Position: Founder and principal
Education: Bachelor’s degree in science from the University of Kashmir; bachelor’s degree in engineering from the University of Hyderabad; degree in metallurgy from the University of Missouri.
| WALTHAM, Mass. – Pran Tiku’s financial advice has made his clients millions and millions of dollars. His financial planning firm has thrived for 17 years fulfilling his passion for making others money and surfing the investment world. Recently, Tiku channeled this passion into the book-writing process, hoping to spread his insight to a much larger audience.
In May, his book, “Six Sizzling Markets: How to Profit from Investing in Brazil, Russia, India, China, Mexico and South Korea,” hit the shelves. The effort is the culmination of several years of work – and over a year of solid writing – all targeted at sharing a slice of his investment mind with the public.
The book examines the six countries in the title (the emerging markets collectively known as BRIC, as well as Mexico and South Korea), painting a picture of individual historical and political landscapes and providing practical applications and profitable strategies for these markets. In the book, Tiku addresses growth opportunities and describes sustainable investment strategies – based on work by a team of researchers and his investment experience – and provides a basis for investing in these markets by explaining opportunities that are available. He also argues that meaningful diversification is likely to reduce risk and increase returns based on the well-known principles of modern portfolio theory, namely that rational investors will use diversification as a strategy to optimize their investment portfolios and price risky assets.
“My thinking here in setting up the book was to educate as many people as we could,” said Tiku. He also felt that such a book could be “a positive contribution to a dialogue” about investing in emerging markets. He also believes that the research put into the book’s advice and conclusions could go a long way toward weeding through the proliferation of different reports and suggestions about the investment potential of emerging markets.
“It will be a great satisfaction to me if we enhance the quality of dialogue,” Tiku added. “And at the same time, help the media undo some myths.”
Despite the research and financial savvy that went into the book, Tiku emphasized the goal was to make it something that anyone could read and understand. “I wanted to make sure that it was accessible, not just for people who are sophisticated investors, but for beginning investors,” he said.
As founder and principal of the Waltham, Mass.-based Peak Financial Management Inc., which he started in 1991, Tiku is certainly positioned to impart a wealth of knowledge and experience.
Peak Financial has approximately $350 million in total assets under management and eight employees. The firm’s approximately 200 clients — most of whom have come to the firm through word of mouth — have assets that range from about $1 million to $55 million.
Worth Magazine has named Tiku one of the country’s top-100 wealth advisors four years in a row. He has written a column for the Boston Globe on money management and has appeared frequently on CNN, CNBC and the New England Cable News television network to discuss various aspects of wealth management.
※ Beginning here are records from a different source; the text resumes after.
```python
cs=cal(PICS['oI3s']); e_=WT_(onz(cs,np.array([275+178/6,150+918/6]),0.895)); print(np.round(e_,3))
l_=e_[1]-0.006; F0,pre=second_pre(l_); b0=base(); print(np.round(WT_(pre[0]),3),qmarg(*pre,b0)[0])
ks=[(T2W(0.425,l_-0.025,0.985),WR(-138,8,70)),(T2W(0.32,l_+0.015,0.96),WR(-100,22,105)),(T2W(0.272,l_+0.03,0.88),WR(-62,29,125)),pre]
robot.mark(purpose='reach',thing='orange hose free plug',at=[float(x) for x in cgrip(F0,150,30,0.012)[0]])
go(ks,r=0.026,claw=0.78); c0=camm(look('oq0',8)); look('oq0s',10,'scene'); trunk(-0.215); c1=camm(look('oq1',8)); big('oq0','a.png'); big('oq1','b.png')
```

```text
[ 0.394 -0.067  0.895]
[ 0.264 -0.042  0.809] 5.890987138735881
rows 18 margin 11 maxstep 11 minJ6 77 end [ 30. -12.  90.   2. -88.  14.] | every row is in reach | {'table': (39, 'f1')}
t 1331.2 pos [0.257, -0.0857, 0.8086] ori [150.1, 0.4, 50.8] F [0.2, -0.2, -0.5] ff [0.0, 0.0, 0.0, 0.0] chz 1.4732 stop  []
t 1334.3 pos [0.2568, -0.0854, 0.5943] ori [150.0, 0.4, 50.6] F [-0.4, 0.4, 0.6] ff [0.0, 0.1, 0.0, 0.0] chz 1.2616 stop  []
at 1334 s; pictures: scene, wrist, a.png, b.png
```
Tiku, who is originally from Srinagar, graduated from the University of Kashmir with a bachelor’s degree in science and then received an engineering degree from the University of Hyderabad. In 1965, he went to Canada to take a job as a mining engineer before coming to the United States two years later to get a degree in metallurgy from the University of Missouri.
In 1968, Tiku came to the Boston area for an engineering job. When he was laid off eight months he started selling encyclopedias and then switched to selling life insurance. He later joined an investment company and began to sell mutual funds and bonds.
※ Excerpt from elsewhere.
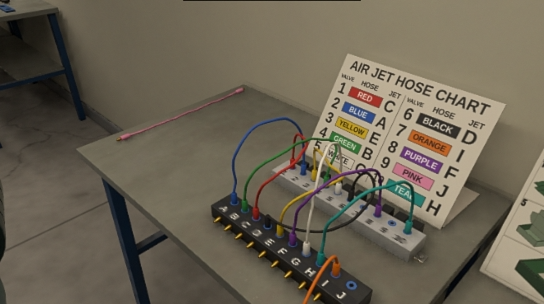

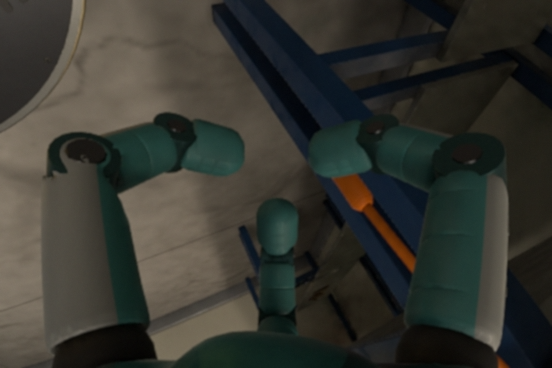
By the mid-1970s he was doing well. He got a certificate in financial planning and became a broker. But the way investments were being sold was troubling to Tiku, who found that a lot of investments were sold to people who could not afford them or did not need them In 1985, Tiku founded Wellesley Financial Architects with a friend on the premise that commissions would not be earned on the sale of products. Five years later, Tiku decided he wanted complete independence and founded Peak Financial. His first clients came from educational seminars he held in which he would discuss opportunities in investment planning.
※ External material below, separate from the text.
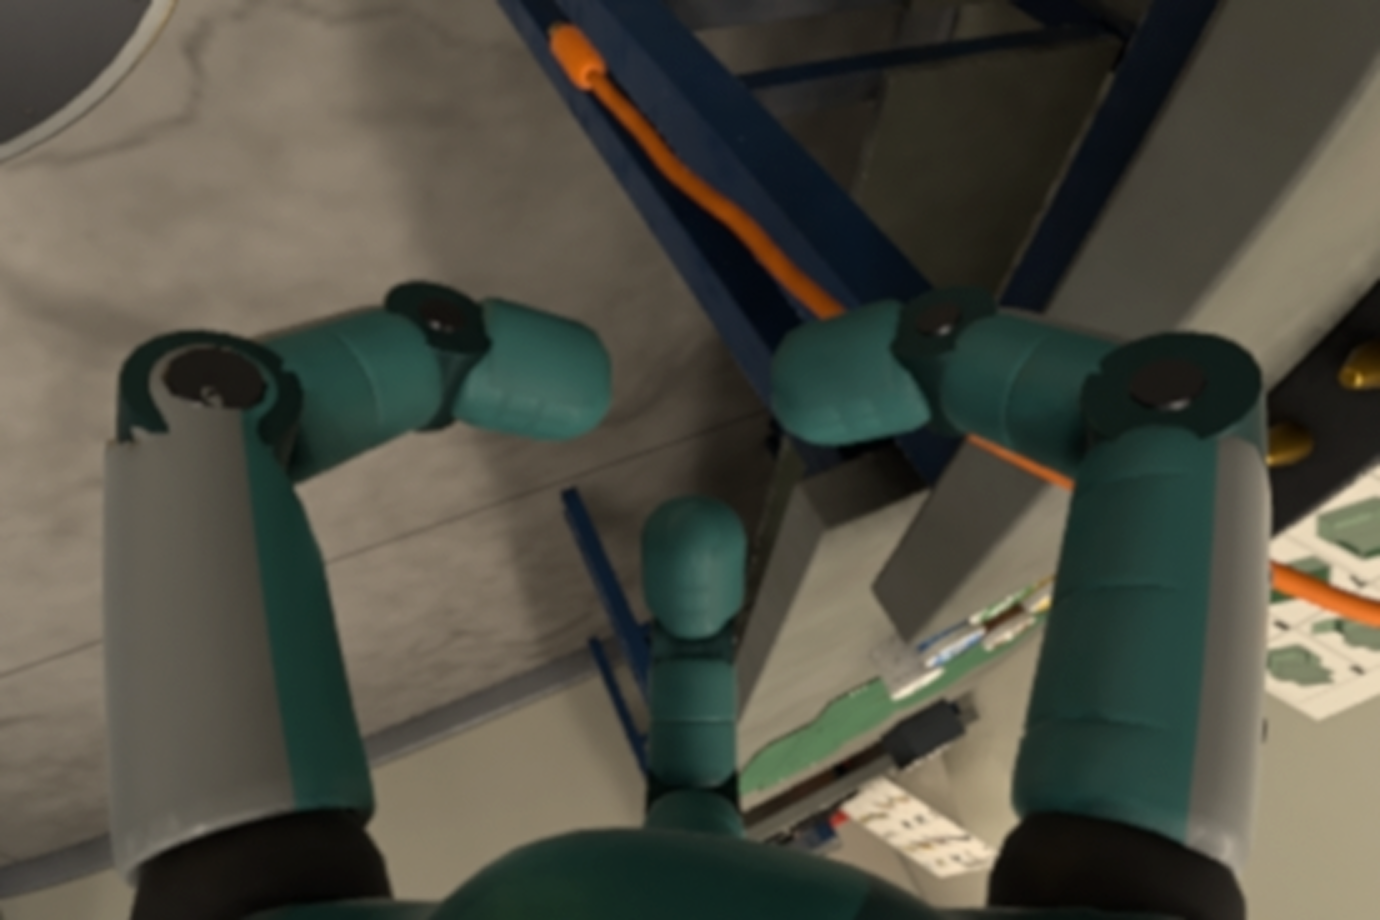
Tiku’s book, in many ways, is an extension of that same passion for giving investment advice he first discovered during those early seminars many years ago. His decision to examine emerging markets, he said, stemmed from a recent growing interest in the arena, which led him to a closer examination of the BRIC countries as well as Mexico and South Korea.
“My interest in these markets grew as I began to do research on emerging markets in general,” he said. “Emerging markets have become a focus of financial advisors attention.”
“We singled out these six countries because we believe they are on a forefront of dramatic change that is unprecedented,” he added.
To back up his beliefs, Tiku established what he calls “eight tenets of change” which are causing the shift in the world’s economic and political balance of power and he asserts will cause the six countries the book examines to shape the economic future. The eight tenets are: demographics, economic performance, technology, open trade, infrastructure development, transparency and rule of law, education and training, and sound financial systems and policies.
By examining these tenets across the six emerging countries he highlights, Tiku felt he could successfully establish their importance to the world’s economic future and help begin the process of understanding the powerful forces they have become – and understanding he said is critical.
The book discusses each of the six countries on an individual basis, by design and in response to the general media and industry practice of categorizing “emerging markets” together. “They are all lumping them together … as if they are the same – they are not the same,” Tiku said.
“It might be convenient to put India and China together ... It is an immediate shortcut and it is not quite correct,” he added. “What I would say to a lay investor is that it is much more complex.”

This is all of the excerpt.